R.I.P. to understatement. It seems we’re no longer able to express anything that isn’t everything. “Your dress is everything!” No it’s not, hun. “Omg, that is THE worst!” Again, no. The word “iconic” is among the worst offenders, and I’m sick to death of it. It’s everywhere. Once you’re aware of it, you’re hyperaware — you hear it all the time, you read it in every other article byline. The word “iconic” is the god-awful embodiment of our lazily hyperbolic society. How can we possibly ascertain any measure of value when everything is dialled up to 100?
As the New York Times put it in 2015, “few things really qualify as “iconic” and those that do generally don’t need the label.” A shopping location in (wait for it) Bognor Regis, an oak tree in Ottawa and an aqueduct (?!?) in Wales are just three of the things the internet has deemed worthy of the label this week. It’s laughable. (Honestly, searching “iconic” in Google’s news section is a sure fire way to brighten your day.)
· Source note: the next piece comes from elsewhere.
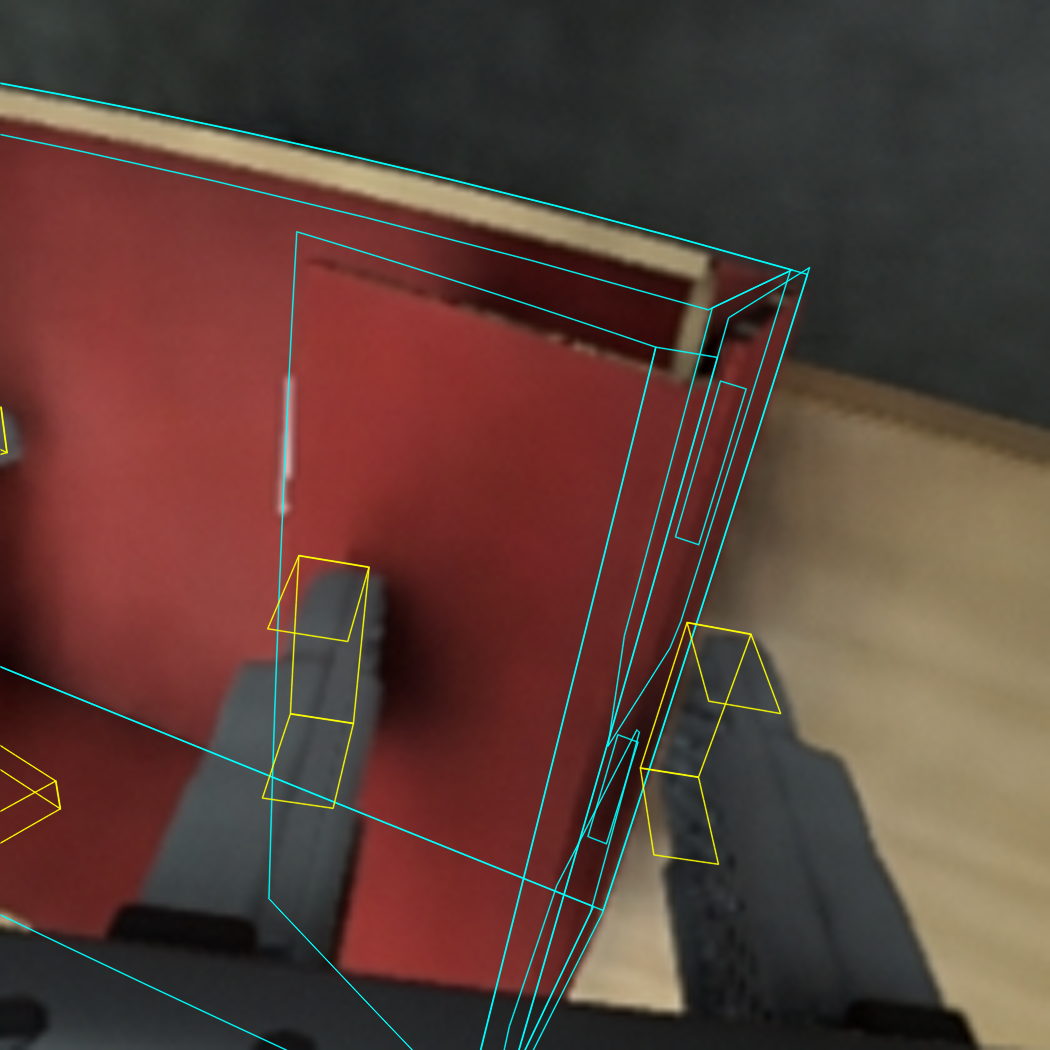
Editor of AnOther magazine, Alexander Fury, is with me. “I fucking hate the word ‘iconic’”, one of his Instagram posts states. “It’s a blight of modern language”. People we’ve never heard of are all of a sudden “iconic”. Every single fashion look Chanel ever produced is “iconic”. Companies that make notepads are “iconic”. (I’m not trying to undermine the importance of good stationery, but please.)
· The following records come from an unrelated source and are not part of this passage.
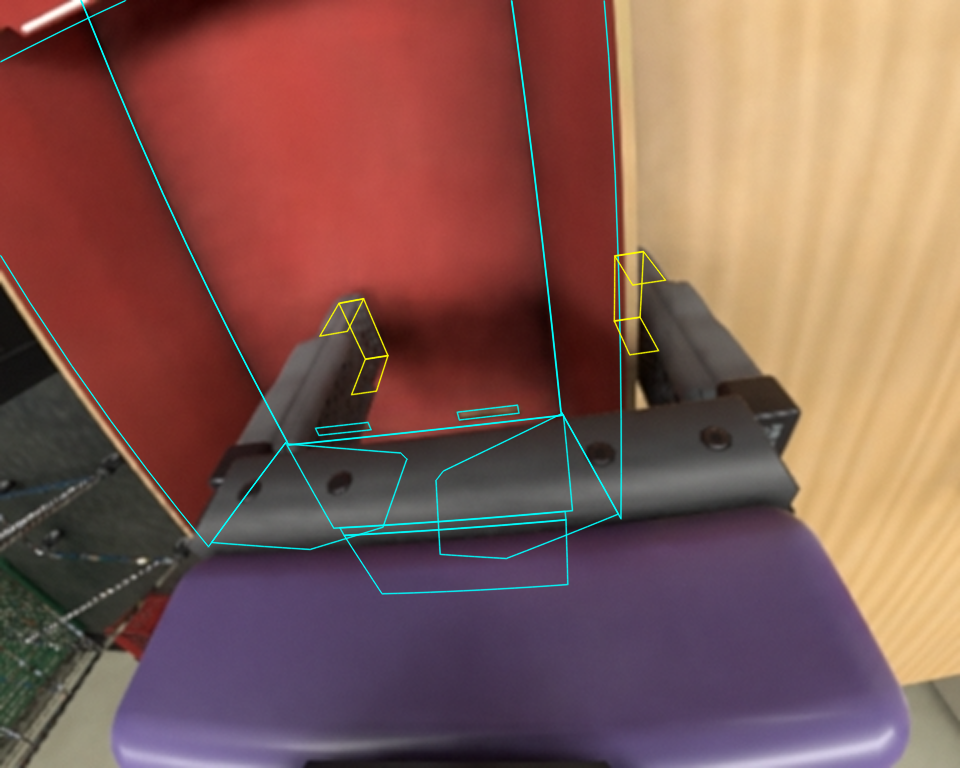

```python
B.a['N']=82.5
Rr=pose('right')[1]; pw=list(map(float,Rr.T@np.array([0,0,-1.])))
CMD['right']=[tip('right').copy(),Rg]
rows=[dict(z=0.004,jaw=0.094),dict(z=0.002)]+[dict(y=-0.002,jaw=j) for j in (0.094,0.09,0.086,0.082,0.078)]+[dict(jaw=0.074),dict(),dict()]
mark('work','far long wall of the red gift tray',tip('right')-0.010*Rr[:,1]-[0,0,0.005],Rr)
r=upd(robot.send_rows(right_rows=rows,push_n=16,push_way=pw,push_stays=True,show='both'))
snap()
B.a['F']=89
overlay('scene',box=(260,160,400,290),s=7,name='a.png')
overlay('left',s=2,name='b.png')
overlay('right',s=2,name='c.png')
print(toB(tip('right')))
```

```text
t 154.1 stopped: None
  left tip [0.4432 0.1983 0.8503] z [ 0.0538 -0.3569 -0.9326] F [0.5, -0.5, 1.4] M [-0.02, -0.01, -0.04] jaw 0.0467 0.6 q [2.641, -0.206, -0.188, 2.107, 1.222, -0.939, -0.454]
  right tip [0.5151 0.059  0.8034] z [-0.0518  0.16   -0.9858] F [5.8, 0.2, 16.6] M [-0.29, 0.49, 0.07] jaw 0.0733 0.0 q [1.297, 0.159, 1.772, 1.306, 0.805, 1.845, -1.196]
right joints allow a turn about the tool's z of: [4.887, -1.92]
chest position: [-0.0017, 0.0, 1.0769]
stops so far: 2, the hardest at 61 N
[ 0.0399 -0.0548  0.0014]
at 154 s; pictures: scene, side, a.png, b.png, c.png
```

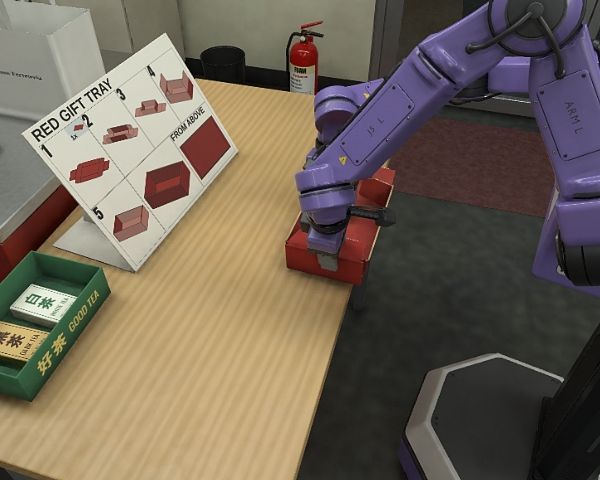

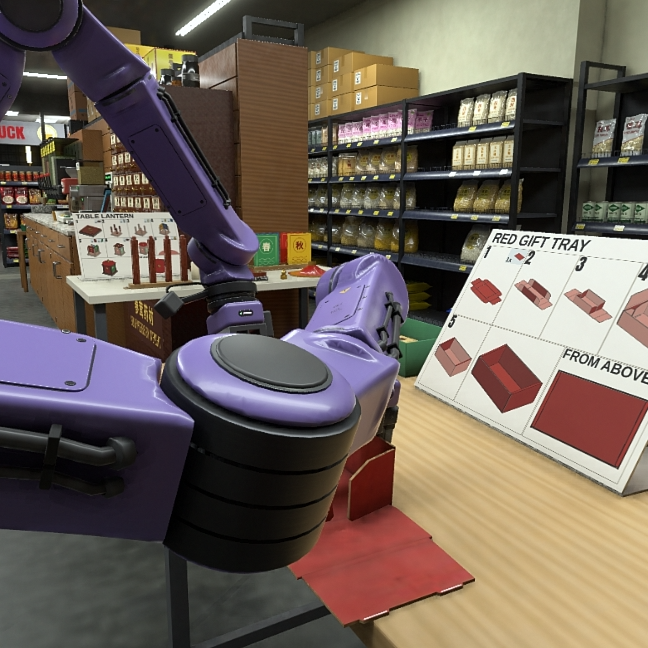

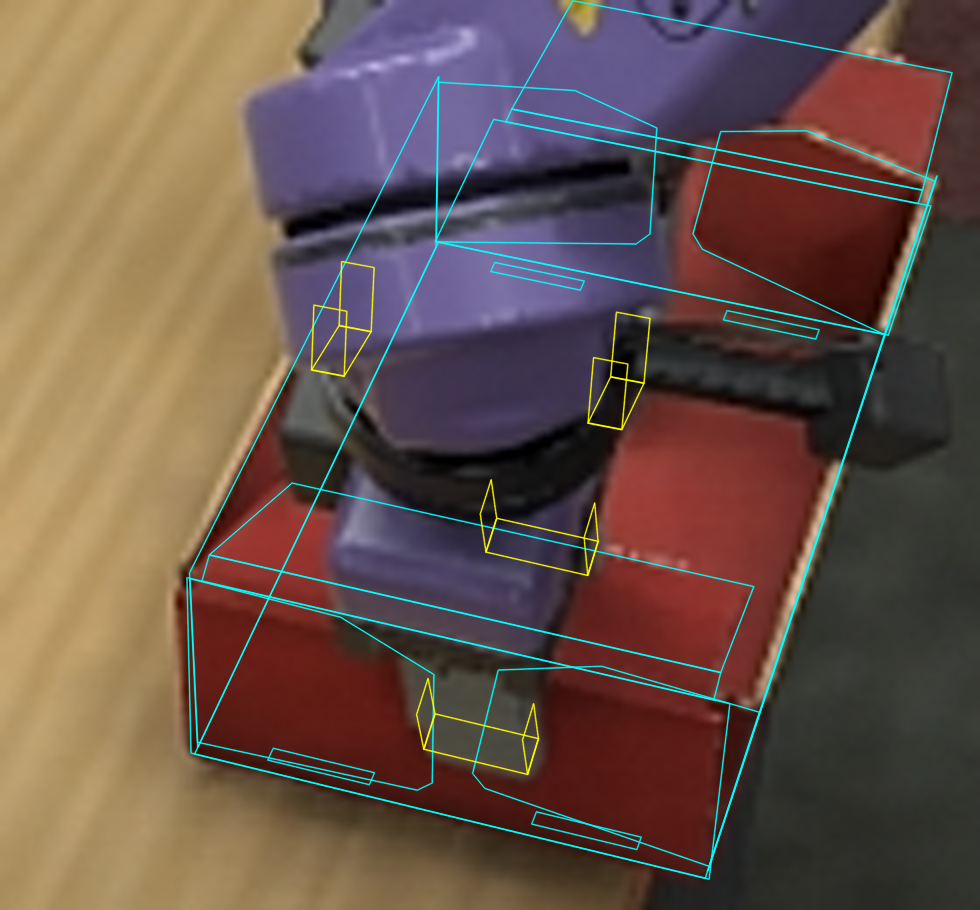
Particular scorn is reserved for those of you who use “iconic” about entirely new things. You literally have no idea whether they will stand the test of time. Stop. Now. I’m sent countless press releases claiming this jacket or that car is iconic. I’m not buying it. YOU’RE NOT SPECIAL. It’d be a pleasure, for once, to read about something that’s just good, efficient, or downright nice. I’ve got Madonna and I don’t need any other icon in my life.
For those of you struggling with what constitutes iconic, here’s a handy guide. And if you still don’t get the do’s and don’ts, play it safe and stick with “don’t”, for all our sakes.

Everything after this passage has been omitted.